Here is a review in the Korea Times of a new book from Ha-Joon Chang and Jeong, Seung-il which is sure to raise some positive controversy. The two economists published a book [only in Korean I think] last week titled Cutting the Gordian Knot of Korean Economy (Koaedo Nanma Hanguk Kyongje) which suggests that the reason why the Korean economy in the democratic period has failed to boost equality and maintain economic growth is not because of a cyclical economic slump caused by the 1997 crisis but a structural problem attributted to the new ruling block's adoption neo-liberalism.
I've attached an extended section of the review below which is interesting, particulary for the authors' distinction between financial and industrial capital and, the controversial bit, their appraisal of Park Jung-Hee's developmental policies. I'm curious what students of the developmental state will think of this one, and the need to think about industrial policy alongside progressive politics, particulary labor rights, environmental issues, and participatory democracy: How can these be reconciled with strong, state-initiated industrial policy? Post a comment if you have any thoughts, but you'll have to read the book to figure out exactly how the authors see these issues unfolding. Apparently they appraise the role of the labour movment. It's possible they might agree with labour's present strategy of fighting labour market flexibility, which took a new turn last week with the withdrawel of the FKTU and KCTU from a number of labor relations committees, you can read about that here and here.

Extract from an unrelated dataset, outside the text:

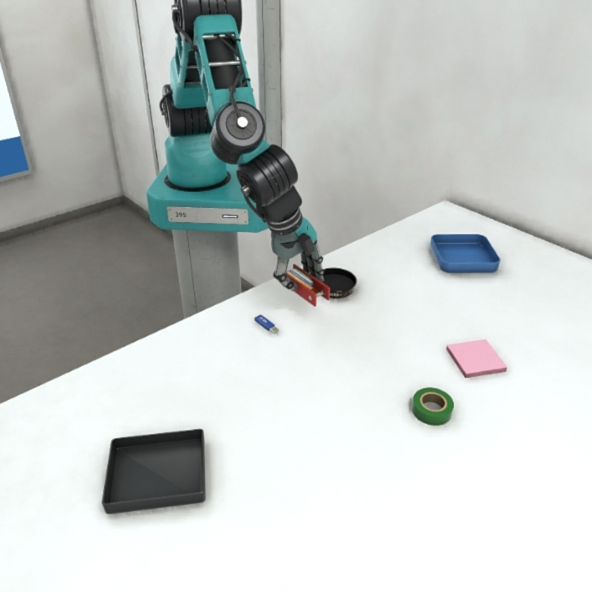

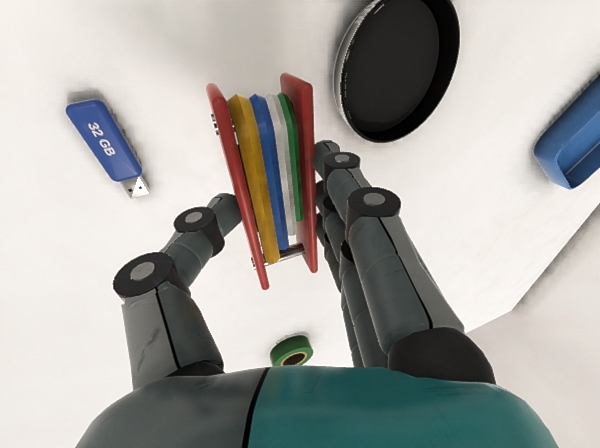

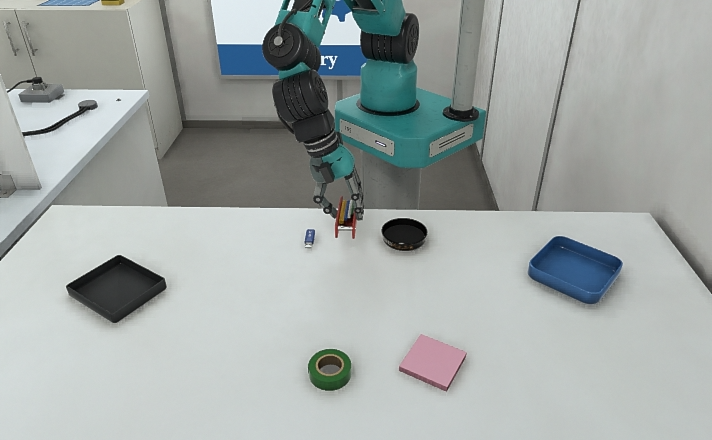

Here is the rest of the book review:
[The authors] note that neo-liberalism is not suitable for an economy eyeing high growth. ``Conservative newspapers have long demanded that the nation adopt neo-liberal policies, including deregulation and flexibility in the labor market for economic growth. However, neo-liberalism is focused on low growth rate,'' Chang writes.
He relates that neo-liberalism is basically for financial capital, not industrial capital. ``It is a system in which financial capital takes initiative of industries. From the perspective of financial capital, economic growth is not very desirable. To insure returns from their investment, they want to stabilize the economy and lower the price increase rate,'' Chang notes. Thus, neo-liberalism and a high economic growth rate are incompatible.

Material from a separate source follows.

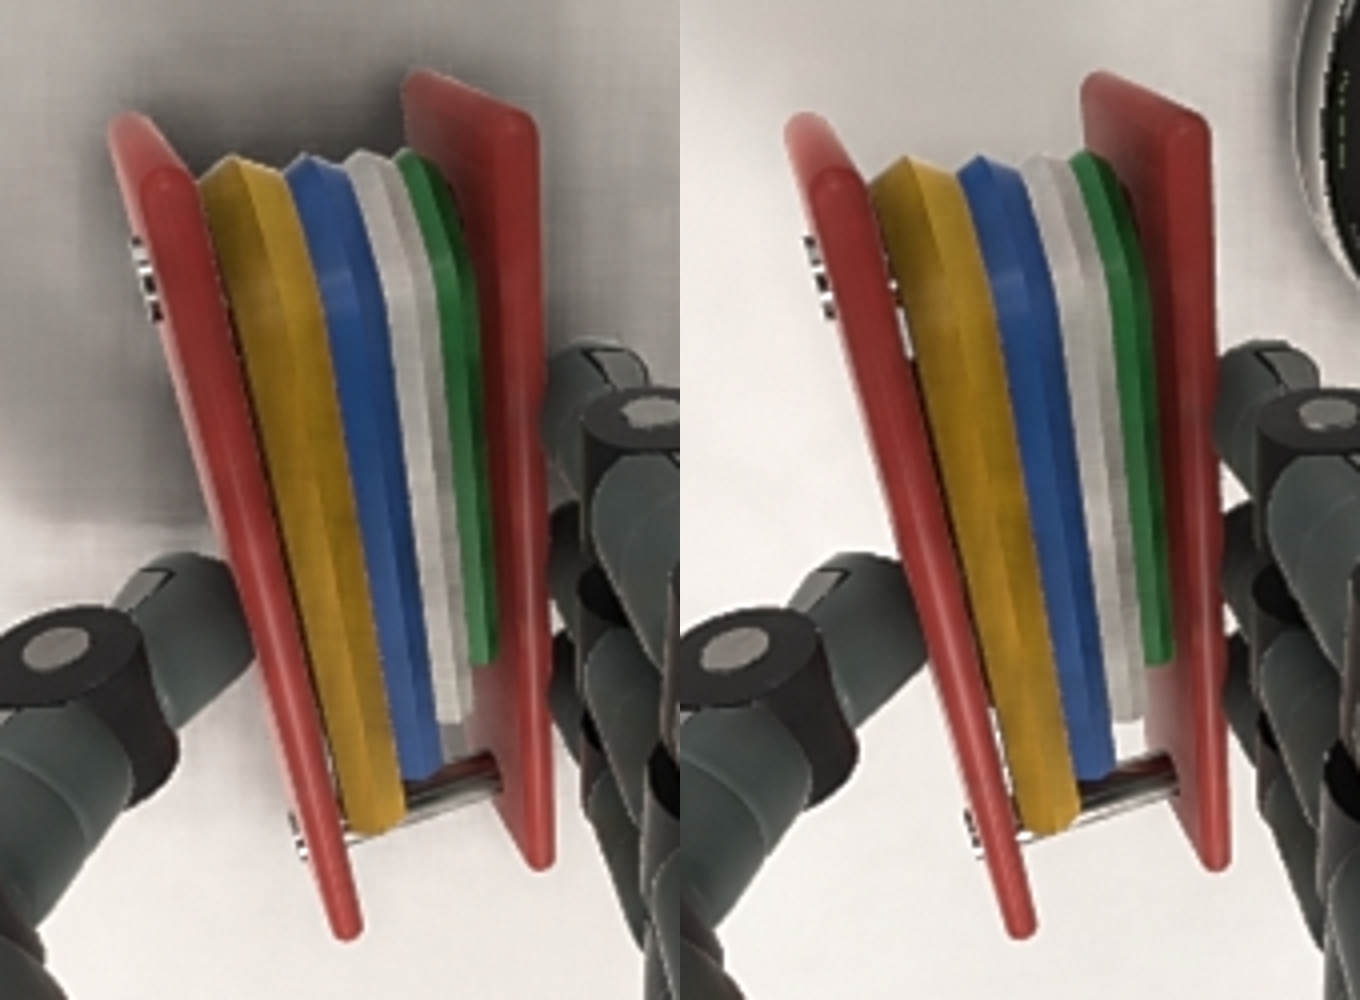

``Since the economic reform (by Kim Dae-jung and Roh Moo-hyun), Korea has entered a system in which people refrain from investment, which in turn has slowed economic growth.''
They note that the average investment ratio in 1990-1997 stood at around 37 percent, but it has hovered around 25-26 percent since 2000. ``It is not a cyclical phenomenon, but a structural problem,'' Chang writes.
As recent administrations adopted the low-growth-oriented policy, the nation's crippling economic growth rate is a ``successful'' result of the administrations' stance, the authors write sarcastically.
Discussing neo-liberalism in the nation, the two economists analyze Korean progressives' ``odd'' endorsement of laissez faire. For them, it is natural that the conservatives champion a freer market for the freedom of capital, but it is irrational for many progressives or the left to tilt toward market fundamentalism.
Then what is behind the progressives' strange stance? Chang and Jeong both point their finger at the Park Chung-hee regime, which masterminded economic growth but at the same time ruthlessly suppressed any resistance.
``Many progressives seem to believe that every bad influence stems from Park. As a result, they began to deny all Park-style economic policies, emphasizing a break with the past,'' they write.
For the author, the progressives made a serious mistake in believing that the key to overcoming the past regime was to go in the opposite direction of Park's policy. ``Because Park created a wide distance in the market, (controlling the market), they saw free market as a cure-all,'' they write.
This strange ``unanimous'' belief in the market, the authors write, could tie the hands of the government. Bearing in mind the past authoritarian government's wayward intervention, both progressives and conservatives are allergic to the administration's role in the market and have begun to regard laissez faire as virtuous. ``But, in Korea, the government still has a lot to do,'' Chang adds. ``For example, they are things such as nurturing next-generation industry, adjusting the labor market and instituting a better welfare social system,'' they write.
In the eight-chapter book, the two economists also discuss Korea's economic development under the iron fist of Park, chaebol and foreign capital. They there suggest that chaebol reform has often missed points in the process, only benefiting foreign capital. They also note the progressives need to wake up to the nature of foreign capital invested in Korean conglomerates.
The two economists blame the business for focusing excessively on labor market flexibility, which has spawned unemployment and destabilized social integrity. They also criticize labor for failing to come up with adequate demands under the framework of the nation's economic development.
With ample grounds for their arguments, the book gives readers persuasive and fresh insight into the current economic situation.